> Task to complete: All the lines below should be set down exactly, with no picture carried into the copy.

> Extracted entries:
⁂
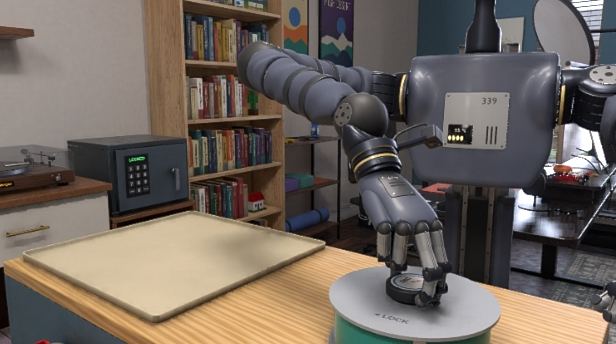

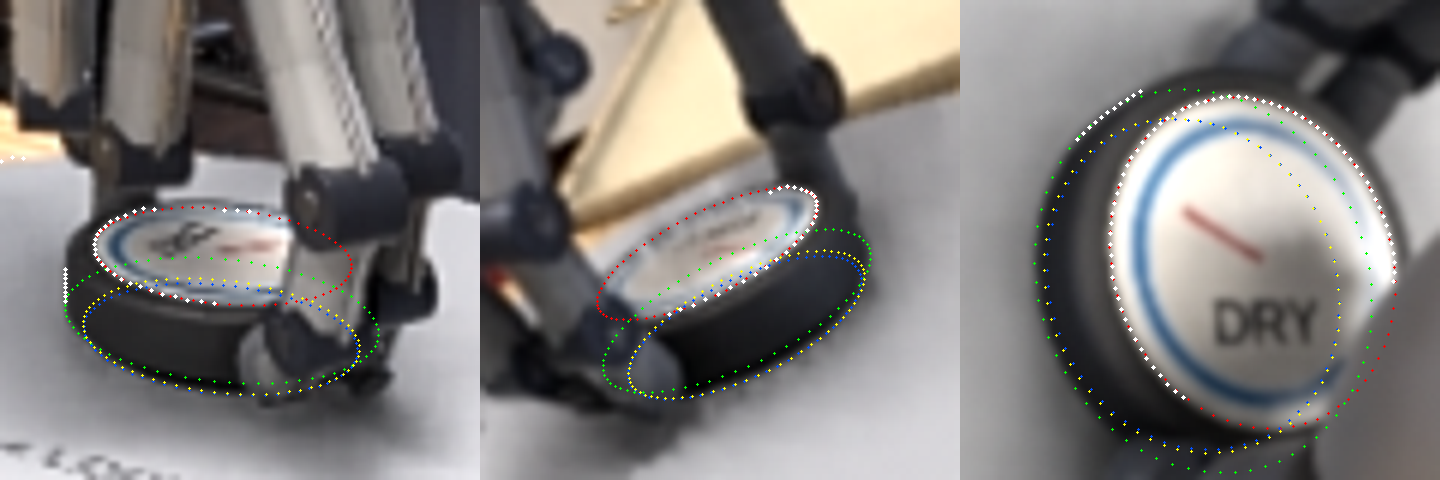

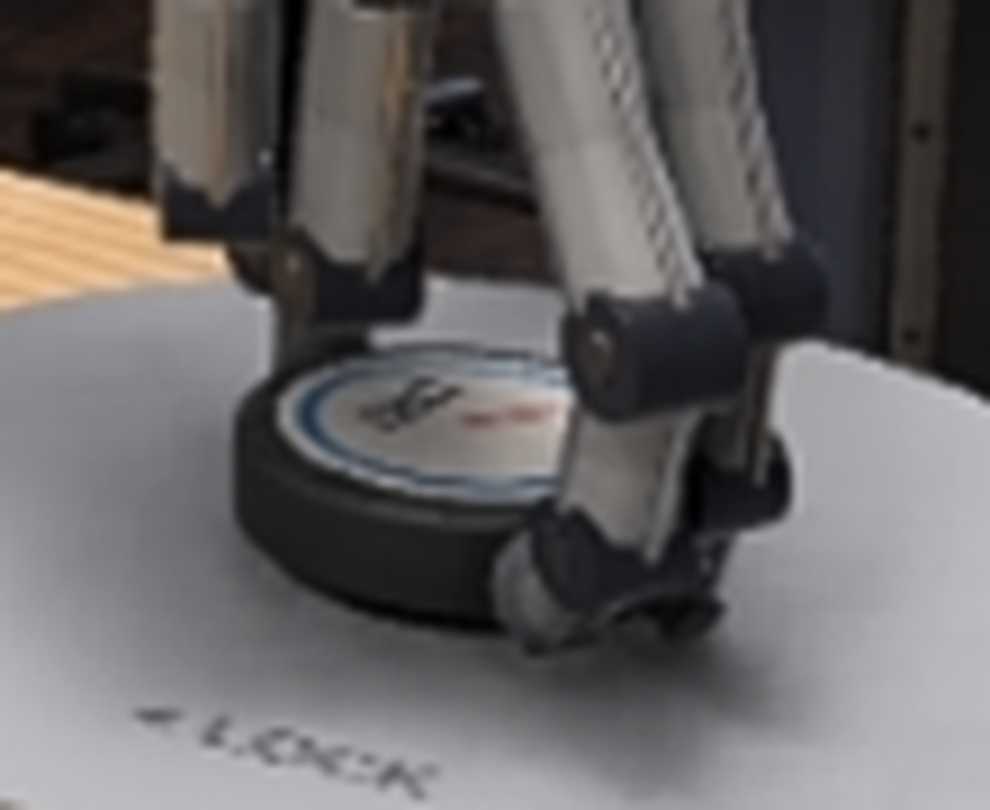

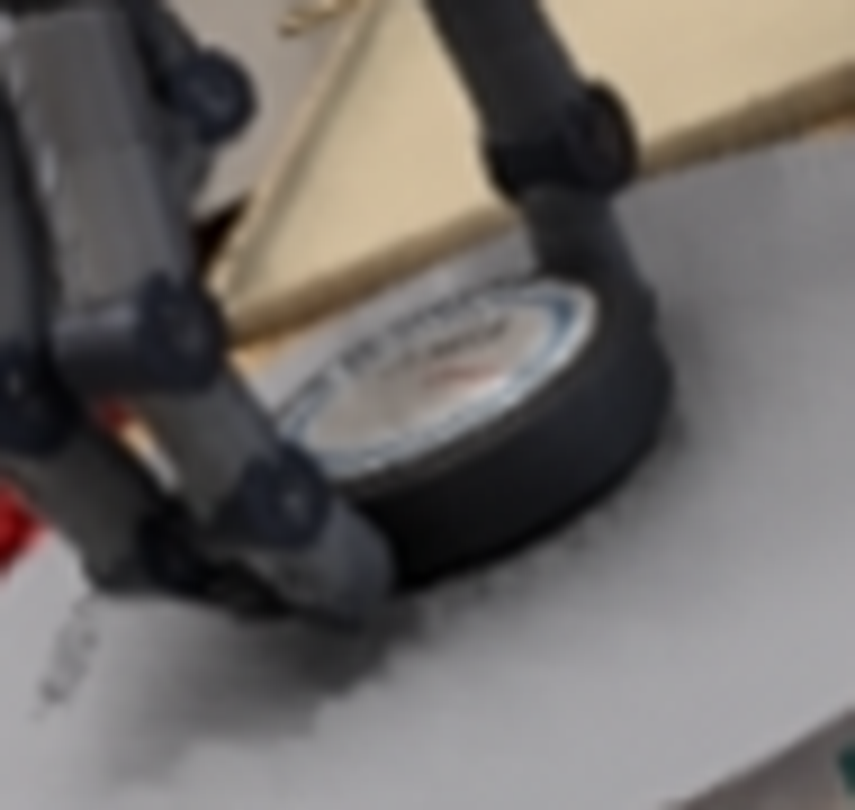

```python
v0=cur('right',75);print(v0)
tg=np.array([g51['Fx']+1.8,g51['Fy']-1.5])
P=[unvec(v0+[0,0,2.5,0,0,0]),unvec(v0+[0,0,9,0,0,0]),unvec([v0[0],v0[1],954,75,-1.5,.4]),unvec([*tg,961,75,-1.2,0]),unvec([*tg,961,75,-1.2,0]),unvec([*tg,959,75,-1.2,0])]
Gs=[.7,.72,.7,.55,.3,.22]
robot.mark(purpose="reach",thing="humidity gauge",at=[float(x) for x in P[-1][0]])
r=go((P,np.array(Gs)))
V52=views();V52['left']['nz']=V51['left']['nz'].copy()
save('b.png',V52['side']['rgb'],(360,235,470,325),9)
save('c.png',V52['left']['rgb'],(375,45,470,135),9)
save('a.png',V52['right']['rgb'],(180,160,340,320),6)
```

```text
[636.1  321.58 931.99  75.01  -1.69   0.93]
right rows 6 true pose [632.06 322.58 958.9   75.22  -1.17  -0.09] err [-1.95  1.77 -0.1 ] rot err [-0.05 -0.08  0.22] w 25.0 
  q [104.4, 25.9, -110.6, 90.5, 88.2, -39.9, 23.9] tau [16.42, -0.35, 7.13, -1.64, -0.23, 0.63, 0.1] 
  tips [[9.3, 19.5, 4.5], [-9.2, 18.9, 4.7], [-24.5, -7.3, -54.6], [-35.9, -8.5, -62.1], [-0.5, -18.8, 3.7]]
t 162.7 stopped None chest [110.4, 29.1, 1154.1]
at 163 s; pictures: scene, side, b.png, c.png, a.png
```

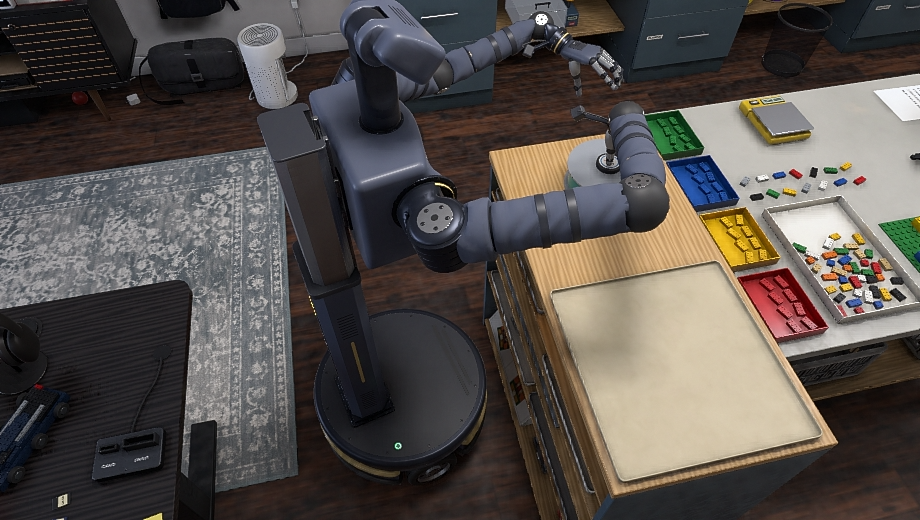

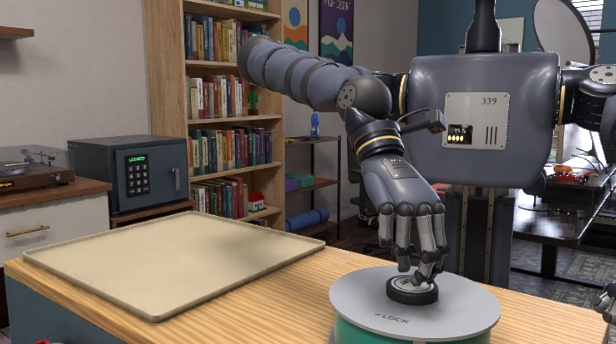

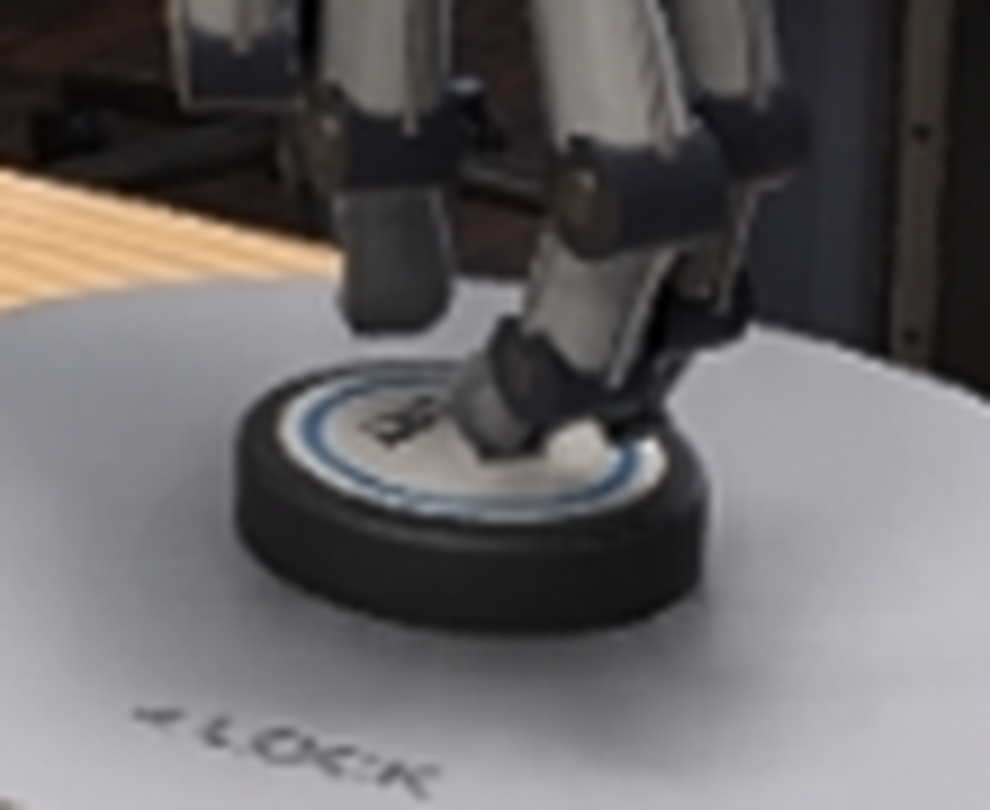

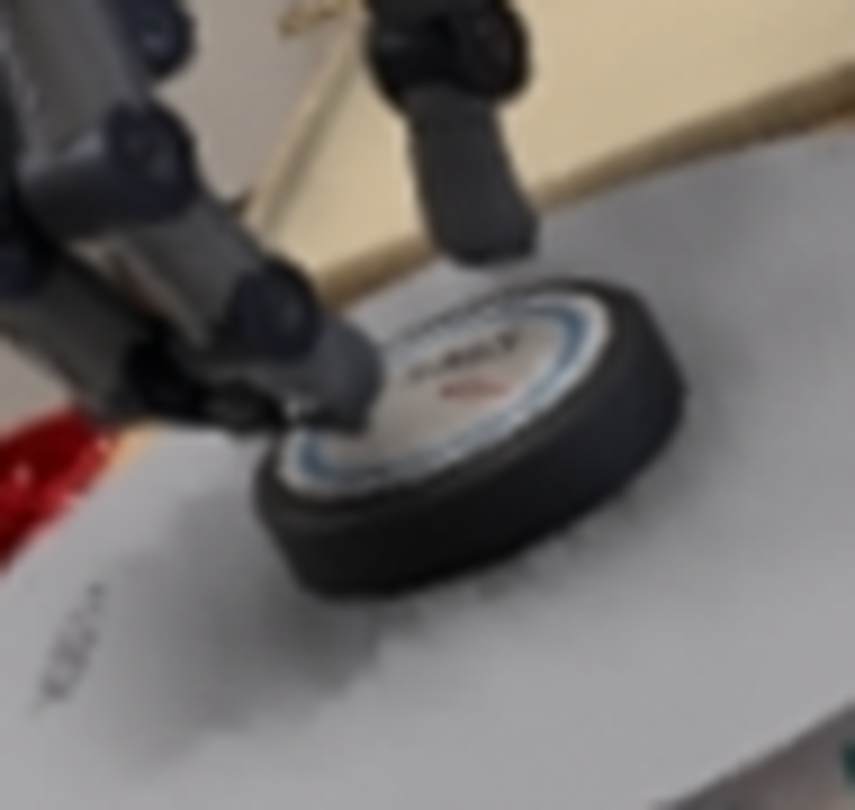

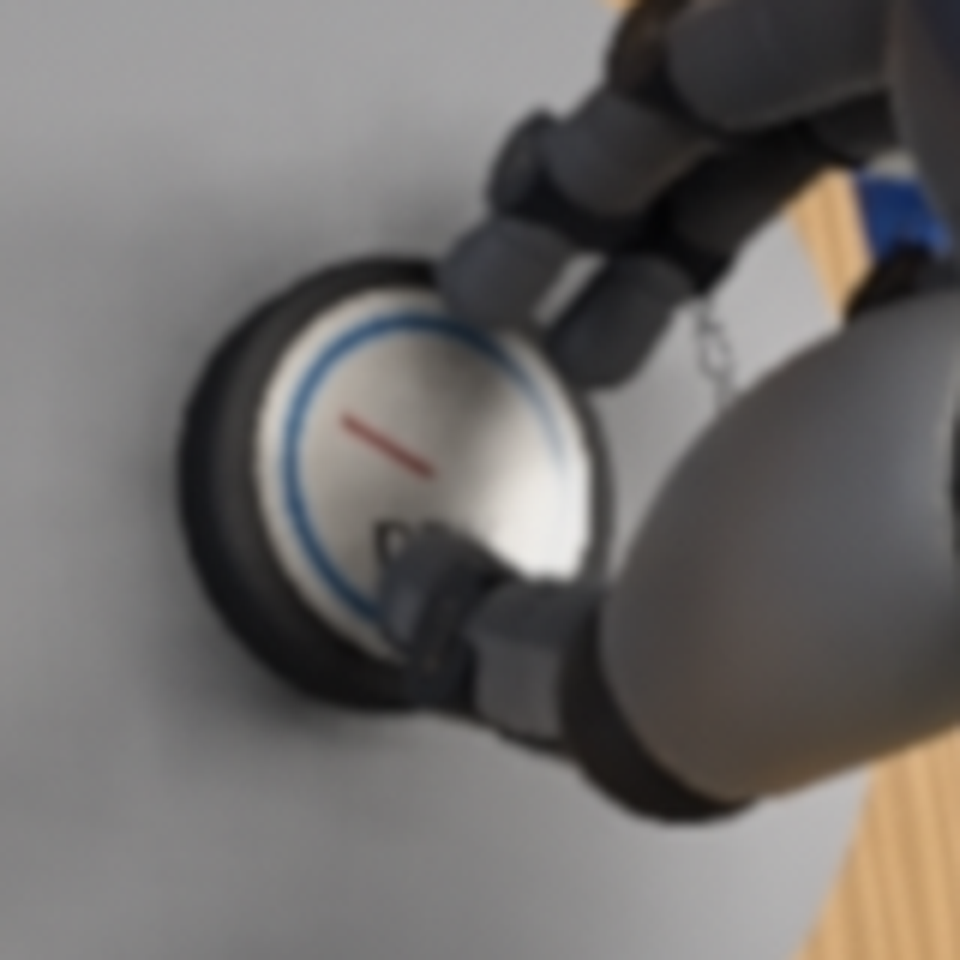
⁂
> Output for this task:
```python
v0=cur('right',75);print(v0)
tg=np.array([g51['Fx']+1.8,g51['Fy']-1.5])
P=[unvec(v0+[0,0,2.5,0,0,0]),unvec(v0+[0,0,9,0,0,0]),unvec([v0[0],v0[1],954,75,-1.5,.4]),unvec([*tg,961,75,-1.2,0]),unvec([*tg,961,75,-1.2,0]),unvec([*tg,959,75,-1.2,0])]
Gs=[.7,.72,.7,.55,.3,.22]
robot.mark(purpose="reach",thing="humidity gauge",at=[float(x) for x in P[-1][0]])
r=go((P,np.array(Gs)))
V52=views();V52['left']['nz']=V51['left']['nz'].copy()
save('b.png',V52['side']['rgb'],(360,235,470,325),9)
save('c.png',V52['left']['rgb'],(375,45,470,135),9)
save('a.png',V52['right']['rgb'],(180,160,340,320),6)
```

```text
[636.1  321.58 931.99  75.01  -1.69   0.93]
right rows 6 true pose [632.06 322.58 958.9   75.22  -1.17  -0.09] err [-1.95  1.77 -0.1 ] rot err [-0.05 -0.08  0.22] w 25.0 
  q [104.4, 25.9, -110.6, 90.5, 88.2, -39.9, 23.9] tau [16.42, -0.35, 7.13, -1.64, -0.23, 0.63, 0.1] 
  tips [[9.3, 19.5, 4.5], [-9.2, 18.9, 4.7], [-24.5, -7.3, -54.6], [-35.9, -8.5, -62.1], [-0.5, -18.8, 3.7]]
t 162.7 stopped None chest [110.4, 29.1, 1154.1]
at 163 s; pictures: scene, side, b.png, c.png, a.png
```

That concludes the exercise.